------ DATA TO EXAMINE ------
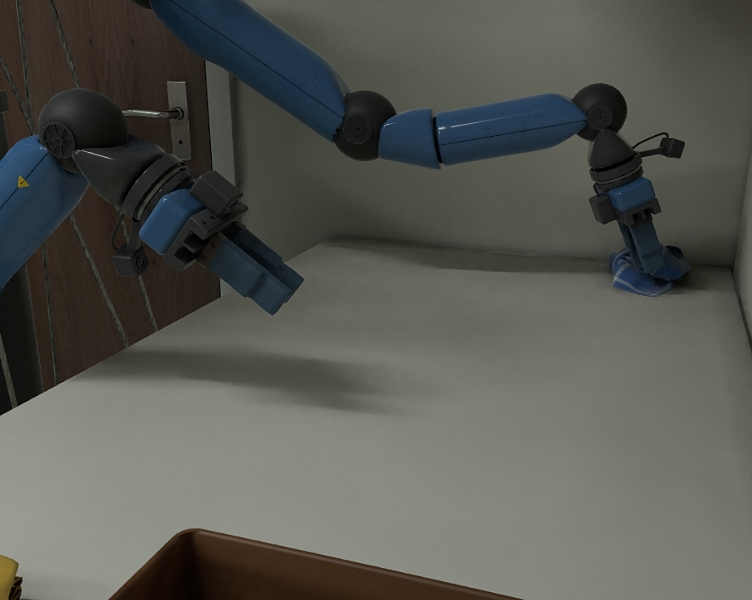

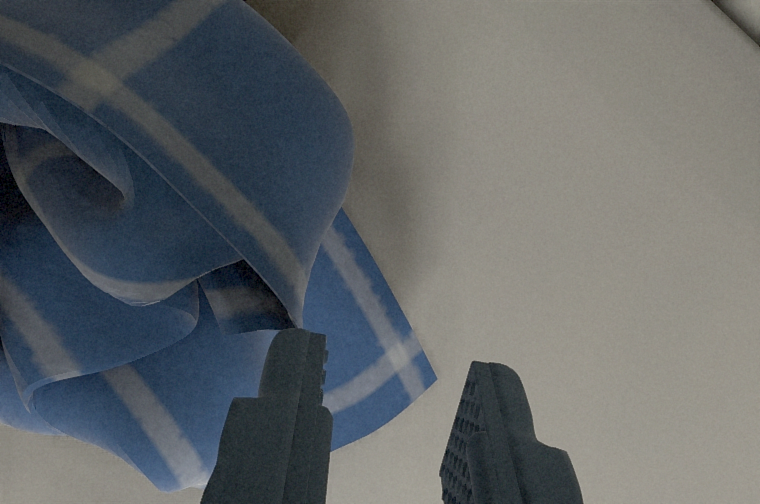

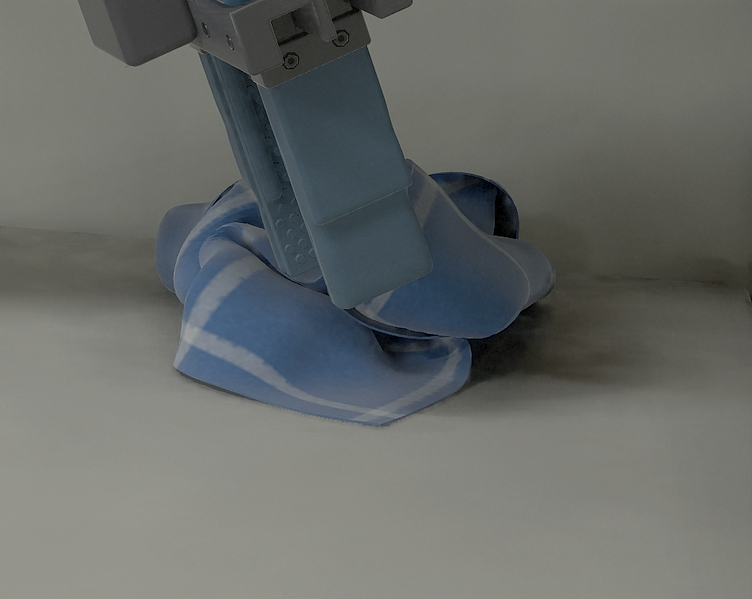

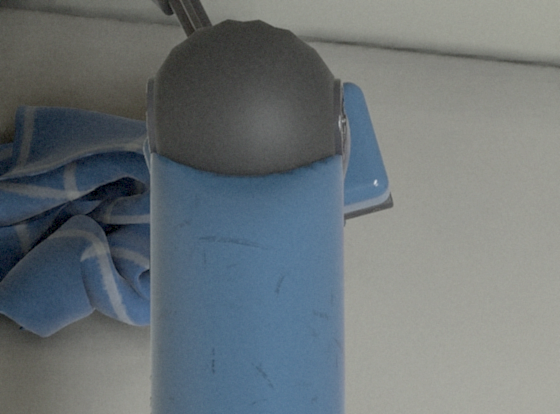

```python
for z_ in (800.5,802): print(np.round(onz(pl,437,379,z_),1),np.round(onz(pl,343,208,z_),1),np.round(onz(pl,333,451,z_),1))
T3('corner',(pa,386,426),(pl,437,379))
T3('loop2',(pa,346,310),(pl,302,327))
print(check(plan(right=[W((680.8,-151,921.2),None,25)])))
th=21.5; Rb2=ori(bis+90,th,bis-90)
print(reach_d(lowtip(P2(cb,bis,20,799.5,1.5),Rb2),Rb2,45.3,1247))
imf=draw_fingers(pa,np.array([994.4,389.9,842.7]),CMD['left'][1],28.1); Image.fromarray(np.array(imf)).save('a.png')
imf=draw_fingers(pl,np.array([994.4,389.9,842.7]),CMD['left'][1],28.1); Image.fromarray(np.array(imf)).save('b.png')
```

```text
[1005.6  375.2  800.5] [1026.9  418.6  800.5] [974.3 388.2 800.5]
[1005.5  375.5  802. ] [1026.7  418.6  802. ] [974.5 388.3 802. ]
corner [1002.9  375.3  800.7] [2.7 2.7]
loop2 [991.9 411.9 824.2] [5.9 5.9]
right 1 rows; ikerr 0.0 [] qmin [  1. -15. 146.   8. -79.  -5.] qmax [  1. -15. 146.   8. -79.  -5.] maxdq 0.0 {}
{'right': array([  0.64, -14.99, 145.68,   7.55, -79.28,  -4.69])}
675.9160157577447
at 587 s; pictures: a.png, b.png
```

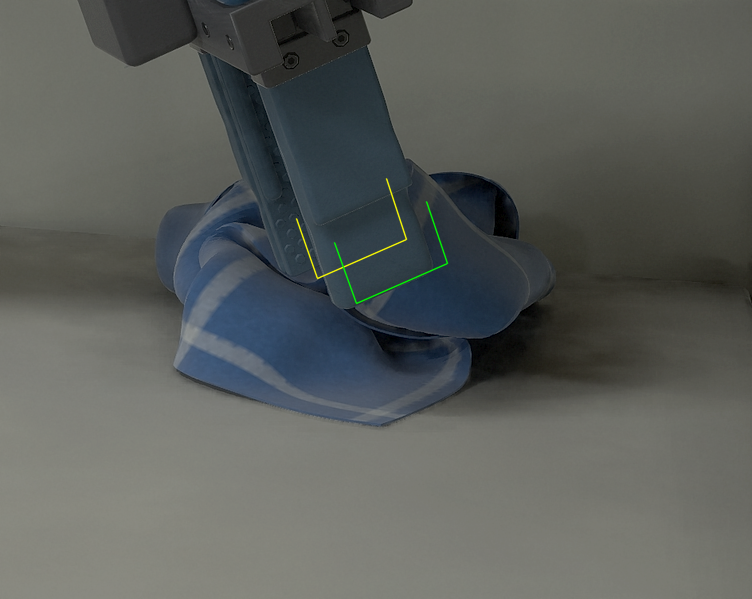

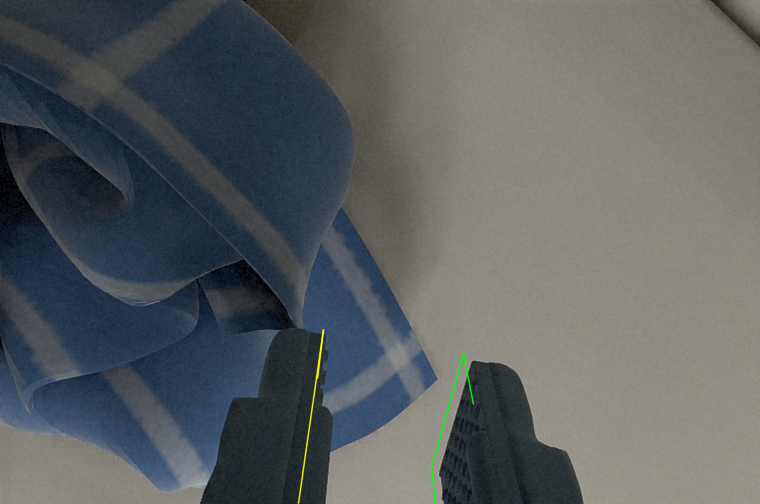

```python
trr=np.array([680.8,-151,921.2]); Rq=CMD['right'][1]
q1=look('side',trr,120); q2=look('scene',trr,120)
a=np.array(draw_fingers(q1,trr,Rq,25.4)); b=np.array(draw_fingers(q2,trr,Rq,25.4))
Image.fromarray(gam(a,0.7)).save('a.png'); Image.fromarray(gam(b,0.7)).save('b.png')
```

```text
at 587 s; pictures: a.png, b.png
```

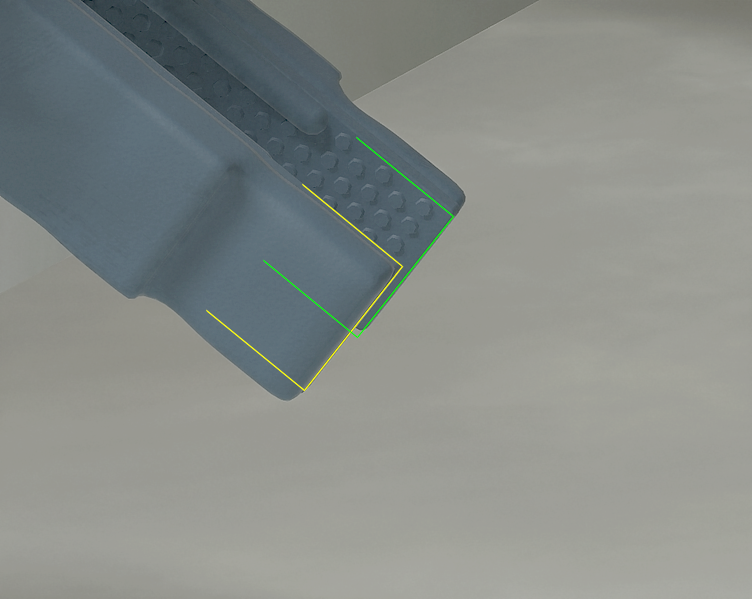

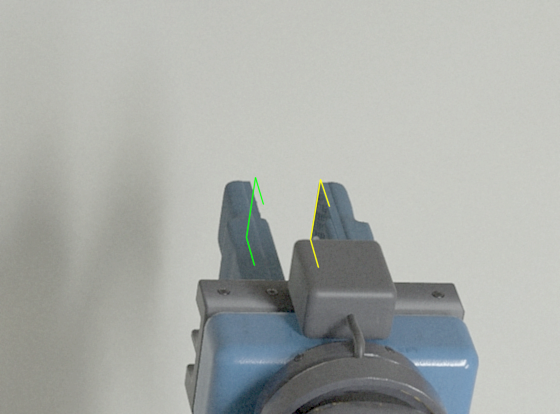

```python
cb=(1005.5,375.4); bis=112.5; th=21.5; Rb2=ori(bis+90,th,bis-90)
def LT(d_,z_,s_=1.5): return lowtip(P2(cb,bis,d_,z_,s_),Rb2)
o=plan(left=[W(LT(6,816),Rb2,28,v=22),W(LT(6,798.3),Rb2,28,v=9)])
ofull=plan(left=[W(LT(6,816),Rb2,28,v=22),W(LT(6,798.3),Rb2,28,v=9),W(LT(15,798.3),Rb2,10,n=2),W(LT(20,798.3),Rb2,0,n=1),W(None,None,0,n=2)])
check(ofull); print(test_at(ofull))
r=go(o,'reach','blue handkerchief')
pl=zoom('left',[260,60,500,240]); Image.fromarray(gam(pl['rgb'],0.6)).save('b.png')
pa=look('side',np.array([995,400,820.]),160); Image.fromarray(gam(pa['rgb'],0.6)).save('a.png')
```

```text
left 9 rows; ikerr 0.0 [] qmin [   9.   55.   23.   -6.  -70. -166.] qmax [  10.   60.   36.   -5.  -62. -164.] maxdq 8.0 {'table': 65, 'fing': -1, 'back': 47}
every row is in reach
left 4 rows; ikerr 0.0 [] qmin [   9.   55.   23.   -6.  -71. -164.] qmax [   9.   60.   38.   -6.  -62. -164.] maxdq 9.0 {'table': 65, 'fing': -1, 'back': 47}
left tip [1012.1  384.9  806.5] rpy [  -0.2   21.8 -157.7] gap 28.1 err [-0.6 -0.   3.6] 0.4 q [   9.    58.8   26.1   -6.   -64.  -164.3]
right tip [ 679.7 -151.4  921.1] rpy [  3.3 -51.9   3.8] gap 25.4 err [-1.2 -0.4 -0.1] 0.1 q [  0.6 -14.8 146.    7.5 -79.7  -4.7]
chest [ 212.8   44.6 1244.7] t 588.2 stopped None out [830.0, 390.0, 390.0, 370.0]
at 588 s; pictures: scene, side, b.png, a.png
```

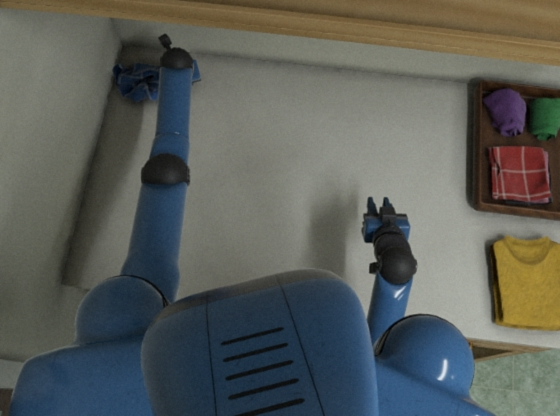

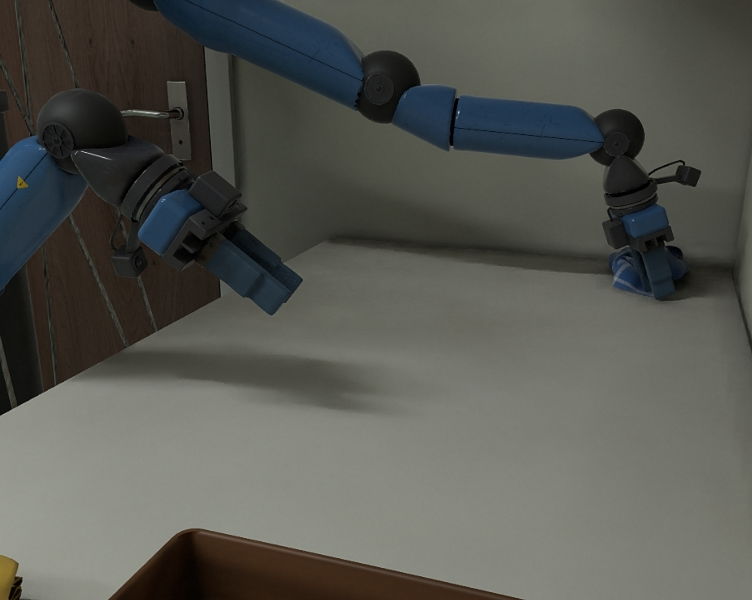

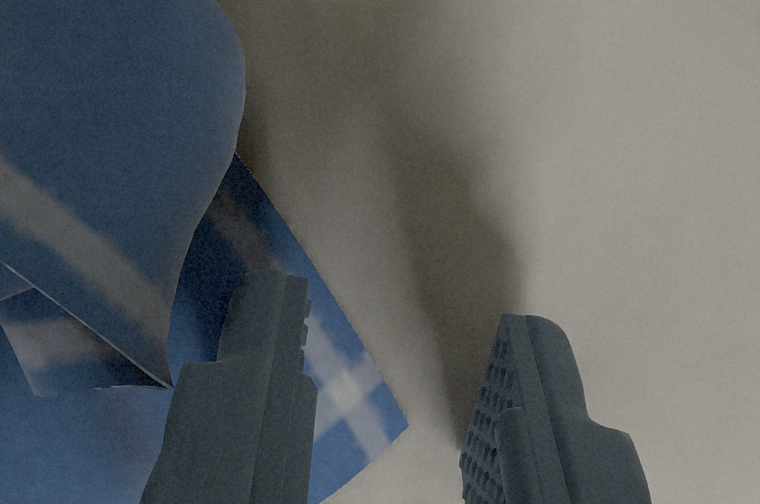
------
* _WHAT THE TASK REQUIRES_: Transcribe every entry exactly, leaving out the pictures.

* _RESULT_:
```python
for z_ in (800.5,802): print(np.round(onz(pl,437,379,z_),1),np.round(onz(pl,343,208,z_),1),np.round(onz(pl,333,451,z_),1))
T3('corner',(pa,386,426),(pl,437,379))
T3('loop2',(pa,346,310),(pl,302,327))
print(check(plan(right=[W((680.8,-151,921.2),None,25)])))
th=21.5; Rb2=ori(bis+90,th,bis-90)
print(reach_d(lowtip(P2(cb,bis,20,799.5,1.5),Rb2),Rb2,45.3,1247))
imf=draw_fingers(pa,np.array([994.4,389.9,842.7]),CMD['left'][1],28.1); Image.fromarray(np.array(imf)).save('a.png')
imf=draw_fingers(pl,np.array([994.4,389.9,842.7]),CMD['left'][1],28.1); Image.fromarray(np.array(imf)).save('b.png')
```

```text
[1005.6  375.2  800.5] [1026.9  418.6  800.5] [974.3 388.2 800.5]
[1005.5  375.5  802. ] [1026.7  418.6  802. ] [974.5 388.3 802. ]
corner [1002.9  375.3  800.7] [2.7 2.7]
loop2 [991.9 411.9 824.2] [5.9 5.9]
right 1 rows; ikerr 0.0 [] qmin [  1. -15. 146.   8. -79.  -5.] qmax [  1. -15. 146.   8. -79.  -5.] maxdq 0.0 {}
{'right': array([  0.64, -14.99, 145.68,   7.55, -79.28,  -4.69])}
675.9160157577447
at 587 s; pictures: a.png, b.png
```



```python
trr=np.array([680.8,-151,921.2]); Rq=CMD['right'][1]
q1=look('side',trr,120); q2=look('scene',trr,120)
a=np.array(draw_fingers(q1,trr,Rq,25.4)); b=np.array(draw_fingers(q2,trr,Rq,25.4))
Image.fromarray(gam(a,0.7)).save('a.png'); Image.fromarray(gam(b,0.7)).save('b.png')
```

```text
at 587 s; pictures: a.png, b.png
```



```python
cb=(1005.5,375.4); bis=112.5; th=21.5; Rb2=ori(bis+90,th,bis-90)
def LT(d_,z_,s_=1.5): return lowtip(P2(cb,bis,d_,z_,s_),Rb2)
o=plan(left=[W(LT(6,816),Rb2,28,v=22),W(LT(6,798.3),Rb2,28,v=9)])
ofull=plan(left=[W(LT(6,816),Rb2,28,v=22),W(LT(6,798.3),Rb2,28,v=9),W(LT(15,798.3),Rb2,10,n=2),W(LT(20,798.3),Rb2,0,n=1),W(None,None,0,n=2)])
check(ofull); print(test_at(ofull))
r=go(o,'reach','blue handkerchief')
pl=zoom('left',[260,60,500,240]); Image.fromarray(gam(pl['rgb'],0.6)).save('b.png')
pa=look('side',np.array([995,400,820.]),160); Image.fromarray(gam(pa['rgb'],0.6)).save('a.png')
```

```text
left 9 rows; ikerr 0.0 [] qmin [   9.   55.   23.   -6.  -70. -166.] qmax [  10.   60.   36.   -5.  -62. -164.] maxdq 8.0 {'table': 65, 'fing': -1, 'back': 47}
every row is in reach
left 4 rows; ikerr 0.0 [] qmin [   9.   55.   23.   -6.  -71. -164.] qmax [   9.   60.   38.   -6.  -62. -164.] maxdq 9.0 {'table': 65, 'fing': -1, 'back': 47}
left tip [1012.1  384.9  806.5] rpy [  -0.2   21.8 -157.7] gap 28.1 err [-0.6 -0.   3.6] 0.4 q [   9.    58.8   26.1   -6.   -64.  -164.3]
right tip [ 679.7 -151.4  921.1] rpy [  3.3 -51.9   3.8] gap 25.4 err [-1.2 -0.4 -0.1] 0.1 q [  0.6 -14.8 146.    7.5 -79.7  -4.7]
chest [ 212.8   44.6 1244.7] t 588.2 stopped None out [830.0, 390.0, 390.0, 370.0]
at 588 s; pictures: scene, side, b.png, a.png
```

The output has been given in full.